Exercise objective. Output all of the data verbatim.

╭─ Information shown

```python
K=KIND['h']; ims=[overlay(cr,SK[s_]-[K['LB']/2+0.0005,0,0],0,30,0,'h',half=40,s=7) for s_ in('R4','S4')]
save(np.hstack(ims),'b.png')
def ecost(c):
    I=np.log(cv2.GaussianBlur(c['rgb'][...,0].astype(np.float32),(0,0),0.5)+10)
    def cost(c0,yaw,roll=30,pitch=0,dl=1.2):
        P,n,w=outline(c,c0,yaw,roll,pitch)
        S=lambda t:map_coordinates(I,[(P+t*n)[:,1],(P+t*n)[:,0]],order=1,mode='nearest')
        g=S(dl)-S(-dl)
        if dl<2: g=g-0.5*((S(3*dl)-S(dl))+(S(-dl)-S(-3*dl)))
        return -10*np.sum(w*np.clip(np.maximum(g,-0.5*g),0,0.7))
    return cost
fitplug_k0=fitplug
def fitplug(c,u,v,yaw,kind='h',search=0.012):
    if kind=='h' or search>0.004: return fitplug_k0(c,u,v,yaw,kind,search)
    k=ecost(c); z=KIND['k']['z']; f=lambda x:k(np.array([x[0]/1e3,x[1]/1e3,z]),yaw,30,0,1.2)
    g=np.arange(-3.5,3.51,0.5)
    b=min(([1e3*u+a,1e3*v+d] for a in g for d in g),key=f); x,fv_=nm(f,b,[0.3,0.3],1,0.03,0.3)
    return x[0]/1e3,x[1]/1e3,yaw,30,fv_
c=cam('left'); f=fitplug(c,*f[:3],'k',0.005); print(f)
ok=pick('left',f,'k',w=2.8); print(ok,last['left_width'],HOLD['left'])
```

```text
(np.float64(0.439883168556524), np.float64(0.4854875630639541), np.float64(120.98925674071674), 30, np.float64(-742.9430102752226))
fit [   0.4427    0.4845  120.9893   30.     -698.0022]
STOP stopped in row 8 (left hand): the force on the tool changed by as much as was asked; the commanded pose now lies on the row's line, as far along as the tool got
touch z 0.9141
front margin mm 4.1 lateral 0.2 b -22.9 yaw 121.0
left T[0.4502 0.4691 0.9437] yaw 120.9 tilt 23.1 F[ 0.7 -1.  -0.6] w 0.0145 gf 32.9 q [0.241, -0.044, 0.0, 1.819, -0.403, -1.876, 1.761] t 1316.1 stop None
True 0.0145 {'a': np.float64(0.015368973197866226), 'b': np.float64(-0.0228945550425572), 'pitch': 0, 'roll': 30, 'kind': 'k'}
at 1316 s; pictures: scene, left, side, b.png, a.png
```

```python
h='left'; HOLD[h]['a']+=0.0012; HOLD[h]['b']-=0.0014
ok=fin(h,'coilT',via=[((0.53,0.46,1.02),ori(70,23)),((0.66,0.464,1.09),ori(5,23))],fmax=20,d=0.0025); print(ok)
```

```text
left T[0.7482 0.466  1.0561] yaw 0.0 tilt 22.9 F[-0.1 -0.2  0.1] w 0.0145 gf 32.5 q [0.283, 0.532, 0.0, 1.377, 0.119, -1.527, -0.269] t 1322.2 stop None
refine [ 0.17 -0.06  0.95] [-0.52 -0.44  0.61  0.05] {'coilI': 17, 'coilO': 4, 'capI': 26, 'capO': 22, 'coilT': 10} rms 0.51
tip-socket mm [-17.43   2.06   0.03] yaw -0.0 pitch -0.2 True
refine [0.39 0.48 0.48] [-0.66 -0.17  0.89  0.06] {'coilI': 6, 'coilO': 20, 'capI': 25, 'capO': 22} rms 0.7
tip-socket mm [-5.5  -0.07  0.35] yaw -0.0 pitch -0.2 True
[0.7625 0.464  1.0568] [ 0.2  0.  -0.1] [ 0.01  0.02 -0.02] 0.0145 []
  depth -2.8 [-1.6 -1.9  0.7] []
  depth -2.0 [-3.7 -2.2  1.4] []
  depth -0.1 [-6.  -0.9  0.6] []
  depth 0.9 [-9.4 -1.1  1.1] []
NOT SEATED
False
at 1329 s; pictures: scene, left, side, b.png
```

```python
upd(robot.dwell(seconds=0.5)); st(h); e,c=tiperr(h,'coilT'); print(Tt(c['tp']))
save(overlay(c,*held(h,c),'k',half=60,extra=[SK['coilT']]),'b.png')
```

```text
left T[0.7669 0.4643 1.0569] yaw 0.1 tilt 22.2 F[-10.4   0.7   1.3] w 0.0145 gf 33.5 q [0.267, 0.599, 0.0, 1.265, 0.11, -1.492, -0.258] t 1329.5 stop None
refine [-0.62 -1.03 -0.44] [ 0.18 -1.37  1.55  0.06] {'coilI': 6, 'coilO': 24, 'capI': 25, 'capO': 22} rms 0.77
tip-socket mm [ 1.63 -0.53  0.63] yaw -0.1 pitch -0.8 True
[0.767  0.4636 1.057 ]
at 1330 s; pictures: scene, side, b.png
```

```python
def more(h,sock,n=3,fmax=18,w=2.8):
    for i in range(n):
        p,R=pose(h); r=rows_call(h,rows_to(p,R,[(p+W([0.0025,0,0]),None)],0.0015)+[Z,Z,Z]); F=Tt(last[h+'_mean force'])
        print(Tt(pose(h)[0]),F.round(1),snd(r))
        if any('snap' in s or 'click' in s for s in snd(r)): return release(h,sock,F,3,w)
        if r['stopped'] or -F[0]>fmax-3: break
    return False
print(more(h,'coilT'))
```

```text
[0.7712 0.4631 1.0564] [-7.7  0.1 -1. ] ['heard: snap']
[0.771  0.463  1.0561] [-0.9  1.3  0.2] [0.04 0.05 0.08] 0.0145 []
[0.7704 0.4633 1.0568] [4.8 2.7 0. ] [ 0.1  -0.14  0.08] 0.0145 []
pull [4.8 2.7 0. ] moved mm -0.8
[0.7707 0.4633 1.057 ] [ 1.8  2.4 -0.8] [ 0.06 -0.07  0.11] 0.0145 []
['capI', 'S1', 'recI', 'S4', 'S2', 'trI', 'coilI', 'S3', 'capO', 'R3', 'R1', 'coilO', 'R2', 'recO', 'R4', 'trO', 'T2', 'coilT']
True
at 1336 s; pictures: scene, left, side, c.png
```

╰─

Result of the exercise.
```python
K=KIND['h']; ims=[overlay(cr,SK[s_]-[K['LB']/2+0.0005,0,0],0,30,0,'h',half=40,s=7) for s_ in('R4','S4')]
save(np.hstack(ims),'b.png')
def ecost(c):
    I=np.log(cv2.GaussianBlur(c['rgb'][...,0].astype(np.float32),(0,0),0.5)+10)
    def cost(c0,yaw,roll=30,pitch=0,dl=1.2):
        P,n,w=outline(c,c0,yaw,roll,pitch)
        S=lambda t:map_coordinates(I,[(P+t*n)[:,1],(P+t*n)[:,0]],order=1,mode='nearest')
        g=S(dl)-S(-dl)
        if dl<2: g=g-0.5*((S(3*dl)-S(dl))+(S(-dl)-S(-3*dl)))
        return -10*np.sum(w*np.clip(np.maximum(g,-0.5*g),0,0.7))
    return cost
fitplug_k0=fitplug
def fitplug(c,u,v,yaw,kind='h',search=0.012):
    if kind=='h' or search>0.004: return fitplug_k0(c,u,v,yaw,kind,search)
    k=ecost(c); z=KIND['k']['z']; f=lambda x:k(np.array([x[0]/1e3,x[1]/1e3,z]),yaw,30,0,1.2)
    g=np.arange(-3.5,3.51,0.5)
    b=min(([1e3*u+a,1e3*v+d] for a in g for d in g),key=f); x,fv_=nm(f,b,[0.3,0.3],1,0.03,0.3)
    return x[0]/1e3,x[1]/1e3,yaw,30,fv_
c=cam('left'); f=fitplug(c,*f[:3],'k',0.005); print(f)
ok=pick('left',f,'k',w=2.8); print(ok,last['left_width'],HOLD['left'])
```

```text
(np.float64(0.439883168556524), np.float64(0.4854875630639541), np.float64(120.98925674071674), 30, np.float64(-742.9430102752226))
fit [   0.4427    0.4845  120.9893   30.     -698.0022]
STOP stopped in row 8 (left hand): the force on the tool changed by as much as was asked; the commanded pose now lies on the row's line, as far along as the tool got
touch z 0.9141
front margin mm 4.1 lateral 0.2 b -22.9 yaw 121.0
left T[0.4502 0.4691 0.9437] yaw 120.9 tilt 23.1 F[ 0.7 -1.  -0.6] w 0.0145 gf 32.9 q [0.241, -0.044, 0.0, 1.819, -0.403, -1.876, 1.761] t 1316.1 stop None
True 0.0145 {'a': np.float64(0.015368973197866226), 'b': np.float64(-0.0228945550425572), 'pitch': 0, 'roll': 30, 'kind': 'k'}
at 1316 s; pictures: scene, left, side, b.png, a.png
```

```python
h='left'; HOLD[h]['a']+=0.0012; HOLD[h]['b']-=0.0014
ok=fin(h,'coilT',via=[((0.53,0.46,1.02),ori(70,23)),((0.66,0.464,1.09),ori(5,23))],fmax=20,d=0.0025); print(ok)
```

```text
left T[0.7482 0.466  1.0561] yaw 0.0 tilt 22.9 F[-0.1 -0.2  0.1] w 0.0145 gf 32.5 q [0.283, 0.532, 0.0, 1.377, 0.119, -1.527, -0.269] t 1322.2 stop None
refine [ 0.17 -0.06  0.95] [-0.52 -0.44  0.61  0.05] {'coilI': 17, 'coilO': 4, 'capI': 26, 'capO': 22, 'coilT': 10} rms 0.51
tip-socket mm [-17.43   2.06   0.03] yaw -0.0 pitch -0.2 True
refine [0.39 0.48 0.48] [-0.66 -0.17  0.89  0.06] {'coilI': 6, 'coilO': 20, 'capI': 25, 'capO': 22} rms 0.7
tip-socket mm [-5.5  -0.07  0.35] yaw -0.0 pitch -0.2 True
[0.7625 0.464  1.0568] [ 0.2  0.  -0.1] [ 0.01  0.02 -0.02] 0.0145 []
  depth -2.8 [-1.6 -1.9  0.7] []
  depth -2.0 [-3.7 -2.2  1.4] []
  depth -0.1 [-6.  -0.9  0.6] []
  depth 0.9 [-9.4 -1.1  1.1] []
NOT SEATED
False
at 1329 s; pictures: scene, left, side, b.png
```

```python
upd(robot.dwell(seconds=0.5)); st(h); e,c=tiperr(h,'coilT'); print(Tt(c['tp']))
save(overlay(c,*held(h,c),'k',half=60,extra=[SK['coilT']]),'b.png')
```

```text
left T[0.7669 0.4643 1.0569] yaw 0.1 tilt 22.2 F[-10.4   0.7   1.3] w 0.0145 gf 33.5 q [0.267, 0.599, 0.0, 1.265, 0.11, -1.492, -0.258] t 1329.5 stop None
refine [-0.62 -1.03 -0.44] [ 0.18 -1.37  1.55  0.06] {'coilI': 6, 'coilO': 24, 'capI': 25, 'capO': 22} rms 0.77
tip-socket mm [ 1.63 -0.53  0.63] yaw -0.1 pitch -0.8 True
[0.767  0.4636 1.057 ]
at 1330 s; pictures: scene, side, b.png
```

```python
def more(h,sock,n=3,fmax=18,w=2.8):
    for i in range(n):
        p,R=pose(h); r=rows_call(h,rows_to(p,R,[(p+W([0.0025,0,0]),None)],0.0015)+[Z,Z,Z]); F=Tt(last[h+'_mean force'])
        print(Tt(pose(h)[0]),F.round(1),snd(r))
        if any('snap' in s or 'click' in s for s in snd(r)): return release(h,sock,F,3,w)
        if r['stopped'] or -F[0]>fmax-3: break
    return False
print(more(h,'coilT'))
```

```text
[0.7712 0.4631 1.0564] [-7.7  0.1 -1. ] ['heard: snap']
[0.771  0.463  1.0561] [-0.9  1.3  0.2] [0.04 0.05 0.08] 0.0145 []
[0.7704 0.4633 1.0568] [4.8 2.7 0. ] [ 0.1  -0.14  0.08] 0.0145 []
pull [4.8 2.7 0. ] moved mm -0.8
[0.7707 0.4633 1.057 ] [ 1.8  2.4 -0.8] [ 0.06 -0.07  0.11] 0.0145 []
['capI', 'S1', 'recI', 'S4', 'S2', 'trI', 'coilI', 'S3', 'capO', 'R3', 'R1', 'coilO', 'R2', 'recO', 'R4', 'trO', 'T2', 'coilT']
True
at 1336 s; pictures: scene, left, side, c.png
```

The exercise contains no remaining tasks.